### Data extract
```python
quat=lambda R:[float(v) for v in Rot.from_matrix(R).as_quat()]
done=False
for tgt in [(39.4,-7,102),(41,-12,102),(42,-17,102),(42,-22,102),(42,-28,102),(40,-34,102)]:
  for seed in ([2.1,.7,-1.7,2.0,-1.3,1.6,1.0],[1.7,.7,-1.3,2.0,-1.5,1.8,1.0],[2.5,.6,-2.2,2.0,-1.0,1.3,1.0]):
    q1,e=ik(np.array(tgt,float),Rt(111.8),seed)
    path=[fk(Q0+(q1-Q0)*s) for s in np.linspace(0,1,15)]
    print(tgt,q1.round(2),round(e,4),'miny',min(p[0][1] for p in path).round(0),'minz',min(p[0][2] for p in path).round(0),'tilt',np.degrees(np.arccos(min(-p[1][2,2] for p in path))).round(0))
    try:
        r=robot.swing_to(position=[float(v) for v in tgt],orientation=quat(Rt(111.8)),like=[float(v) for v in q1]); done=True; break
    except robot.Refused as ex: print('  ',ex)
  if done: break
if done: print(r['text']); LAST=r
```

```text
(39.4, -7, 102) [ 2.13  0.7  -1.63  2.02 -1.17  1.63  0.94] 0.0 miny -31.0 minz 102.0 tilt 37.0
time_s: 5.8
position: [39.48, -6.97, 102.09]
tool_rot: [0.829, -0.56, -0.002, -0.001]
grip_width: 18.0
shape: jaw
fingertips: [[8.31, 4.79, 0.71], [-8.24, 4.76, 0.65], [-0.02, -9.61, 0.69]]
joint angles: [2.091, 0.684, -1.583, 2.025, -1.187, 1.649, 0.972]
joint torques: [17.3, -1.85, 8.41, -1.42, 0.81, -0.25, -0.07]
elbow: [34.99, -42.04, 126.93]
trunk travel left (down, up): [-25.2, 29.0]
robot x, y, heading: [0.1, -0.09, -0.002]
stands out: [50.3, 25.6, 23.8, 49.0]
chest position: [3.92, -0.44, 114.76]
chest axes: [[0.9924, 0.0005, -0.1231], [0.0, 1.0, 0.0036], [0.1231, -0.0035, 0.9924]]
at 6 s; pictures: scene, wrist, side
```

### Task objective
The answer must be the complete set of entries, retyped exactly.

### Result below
```python
quat=lambda R:[float(v) for v in Rot.from_matrix(R).as_quat()]
done=False
for tgt in [(39.4,-7,102),(41,-12,102),(42,-17,102),(42,-22,102),(42,-28,102),(40,-34,102)]:
  for seed in ([2.1,.7,-1.7,2.0,-1.3,1.6,1.0],[1.7,.7,-1.3,2.0,-1.5,1.8,1.0],[2.5,.6,-2.2,2.0,-1.0,1.3,1.0]):
    q1,e=ik(np.array(tgt,float),Rt(111.8),seed)
    path=[fk(Q0+(q1-Q0)*s) for s in np.linspace(0,1,15)]
    print(tgt,q1.round(2),round(e,4),'miny',min(p[0][1] for p in path).round(0),'minz',min(p[0][2] for p in path).round(0),'tilt',np.degrees(np.arccos(min(-p[1][2,2] for p in path))).round(0))
    try:
        r=robot.swing_to(position=[float(v) for v in tgt],orientation=quat(Rt(111.8)),like=[float(v) for v in q1]); done=True; break
    except robot.Refused as ex: print('  ',ex)
  if done: break
if done: print(r['text']); LAST=r
```

```text
(39.4, -7, 102) [ 2.13  0.7  -1.63  2.02 -1.17  1.63  0.94] 0.0 miny -31.0 minz 102.0 tilt 37.0
time_s: 5.8
position: [39.48, -6.97, 102.09]
tool_rot: [0.829, -0.56, -0.002, -0.001]
grip_width: 18.0
shape: jaw
fingertips: [[8.31, 4.79, 0.71], [-8.24, 4.76, 0.65], [-0.02, -9.61, 0.69]]
joint angles: [2.091, 0.684, -1.583, 2.025, -1.187, 1.649, 0.972]
joint torques: [17.3, -1.85, 8.41, -1.42, 0.81, -0.25, -0.07]
elbow: [34.99, -42.04, 126.93]
trunk travel left (down, up): [-25.2, 29.0]
robot x, y, heading: [0.1, -0.09, -0.002]
stands out: [50.3, 25.6, 23.8, 49.0]
chest position: [3.92, -0.44, 114.76]
chest axes: [[0.9924, 0.0005, -0.1231], [0.0, 1.0, 0.0036], [0.1231, -0.0035, 0.9924]]
at 6 s; pictures: scene, wrist, side
```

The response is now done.